In another interesting report, the NC of SARS‐CoV was expressed from Lactobacillus lactis to develop a mucosal vaccine and induced significant NC‐specific immunoglobulin in the sera.113 With the progress of the protein expression system, plants are now considered a promising ‘factory’ for producing pharmaceutical proteins with the advantages of safety, low cost, and post‐translational modifications. The NC of SARS‐CoV expressed in tobacco induces strong humoral and cellular responses in mice.114

CONCLUSION

In the past few years, many advancements have been made toward identifying the functions of NCs beyond packaging viral RNA. NCs are becoming more and more important not only in the viral life cycle but also in the process of associating with host cells. In this review, we aimed to summarize the multifunctional nature viral NCs.

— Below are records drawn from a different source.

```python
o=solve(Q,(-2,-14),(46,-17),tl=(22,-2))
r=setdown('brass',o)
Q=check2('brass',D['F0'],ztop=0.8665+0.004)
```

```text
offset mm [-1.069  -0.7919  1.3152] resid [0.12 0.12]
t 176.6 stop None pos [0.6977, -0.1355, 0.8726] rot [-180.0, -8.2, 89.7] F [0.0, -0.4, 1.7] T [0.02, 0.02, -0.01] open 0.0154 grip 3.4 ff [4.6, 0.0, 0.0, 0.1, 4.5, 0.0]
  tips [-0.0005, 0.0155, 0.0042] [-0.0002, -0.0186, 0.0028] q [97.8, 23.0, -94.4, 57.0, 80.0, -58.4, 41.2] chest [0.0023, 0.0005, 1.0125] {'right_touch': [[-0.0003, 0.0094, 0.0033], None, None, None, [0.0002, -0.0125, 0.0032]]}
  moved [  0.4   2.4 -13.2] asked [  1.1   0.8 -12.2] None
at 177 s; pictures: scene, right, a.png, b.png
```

Further research should be done to explore the specific functions of NCs and mechanisms by which they interact with cellular proteins, induce autophagy, apoptosis, and stress granules, and inhibit IFN signaling responses. Different viruses use different strategies to associate with the viral life cycle and host cells. The more we learn about the functions of NCs, the more we can use NCs to develop antiviral therapies.